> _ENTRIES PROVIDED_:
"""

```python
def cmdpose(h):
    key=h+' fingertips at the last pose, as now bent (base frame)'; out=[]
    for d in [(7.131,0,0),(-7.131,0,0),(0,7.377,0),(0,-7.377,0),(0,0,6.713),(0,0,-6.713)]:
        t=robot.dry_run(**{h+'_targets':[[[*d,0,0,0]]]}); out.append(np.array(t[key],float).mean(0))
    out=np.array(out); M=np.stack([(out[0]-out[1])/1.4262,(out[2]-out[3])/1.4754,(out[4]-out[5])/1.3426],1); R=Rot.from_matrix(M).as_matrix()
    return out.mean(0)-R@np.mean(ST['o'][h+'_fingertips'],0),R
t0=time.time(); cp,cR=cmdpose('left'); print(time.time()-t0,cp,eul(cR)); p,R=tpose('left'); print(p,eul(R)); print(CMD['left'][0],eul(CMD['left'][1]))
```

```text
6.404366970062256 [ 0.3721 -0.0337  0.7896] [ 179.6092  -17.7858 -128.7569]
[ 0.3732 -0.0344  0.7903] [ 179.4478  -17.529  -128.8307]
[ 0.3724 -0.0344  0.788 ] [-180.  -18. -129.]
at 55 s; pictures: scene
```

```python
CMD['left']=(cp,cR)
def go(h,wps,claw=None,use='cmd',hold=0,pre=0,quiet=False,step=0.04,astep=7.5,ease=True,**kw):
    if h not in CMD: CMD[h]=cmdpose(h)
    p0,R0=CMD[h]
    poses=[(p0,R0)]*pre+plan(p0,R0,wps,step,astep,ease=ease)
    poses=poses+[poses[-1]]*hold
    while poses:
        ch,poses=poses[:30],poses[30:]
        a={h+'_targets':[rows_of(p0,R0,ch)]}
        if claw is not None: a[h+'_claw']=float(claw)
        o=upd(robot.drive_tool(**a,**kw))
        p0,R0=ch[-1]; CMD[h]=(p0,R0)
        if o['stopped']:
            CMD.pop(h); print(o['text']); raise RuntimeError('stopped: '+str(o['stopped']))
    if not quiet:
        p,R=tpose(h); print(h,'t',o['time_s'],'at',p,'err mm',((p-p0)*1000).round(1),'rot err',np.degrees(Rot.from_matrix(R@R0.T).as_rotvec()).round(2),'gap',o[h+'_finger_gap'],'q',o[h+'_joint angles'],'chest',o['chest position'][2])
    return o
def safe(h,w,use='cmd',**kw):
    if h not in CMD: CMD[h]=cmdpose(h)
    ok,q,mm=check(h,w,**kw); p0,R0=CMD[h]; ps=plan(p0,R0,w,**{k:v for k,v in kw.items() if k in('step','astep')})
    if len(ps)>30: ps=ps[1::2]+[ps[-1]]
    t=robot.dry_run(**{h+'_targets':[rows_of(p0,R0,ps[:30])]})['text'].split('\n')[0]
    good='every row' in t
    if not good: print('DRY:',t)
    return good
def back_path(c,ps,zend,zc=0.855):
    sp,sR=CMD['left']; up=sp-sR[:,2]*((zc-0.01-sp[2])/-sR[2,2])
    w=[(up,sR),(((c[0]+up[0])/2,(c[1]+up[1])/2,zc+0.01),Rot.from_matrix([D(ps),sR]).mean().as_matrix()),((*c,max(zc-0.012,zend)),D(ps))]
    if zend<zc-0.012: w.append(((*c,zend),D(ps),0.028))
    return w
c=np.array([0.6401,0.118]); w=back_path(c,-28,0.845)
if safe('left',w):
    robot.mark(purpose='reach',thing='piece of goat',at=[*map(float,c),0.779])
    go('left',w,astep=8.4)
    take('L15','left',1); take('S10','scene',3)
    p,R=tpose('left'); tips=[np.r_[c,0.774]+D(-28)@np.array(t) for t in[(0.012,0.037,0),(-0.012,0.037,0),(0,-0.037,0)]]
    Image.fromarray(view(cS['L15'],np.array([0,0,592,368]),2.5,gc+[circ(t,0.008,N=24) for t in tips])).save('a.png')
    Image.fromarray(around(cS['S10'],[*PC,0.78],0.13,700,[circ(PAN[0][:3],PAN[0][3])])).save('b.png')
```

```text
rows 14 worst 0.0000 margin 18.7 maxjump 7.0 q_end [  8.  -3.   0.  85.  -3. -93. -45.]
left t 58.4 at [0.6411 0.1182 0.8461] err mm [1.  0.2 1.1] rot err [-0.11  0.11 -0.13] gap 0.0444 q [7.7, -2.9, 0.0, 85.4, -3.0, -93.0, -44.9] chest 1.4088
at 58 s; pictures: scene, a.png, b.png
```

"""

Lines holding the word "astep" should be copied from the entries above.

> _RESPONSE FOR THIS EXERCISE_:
def go(h,wps,claw=None,use='cmd',hold=0,pre=0,quiet=False,step=0.04,astep=7.5,ease=True,**kw):
    poses=[(p0,R0)]*pre+plan(p0,R0,wps,step,astep,ease=ease)
    ok,q,mm=check(h,w,**kw); p0,R0=CMD[h]; ps=plan(p0,R0,w,**{k:v for k,v in kw.items() if k in('step','astep')})
    go('left',w,astep=8.4)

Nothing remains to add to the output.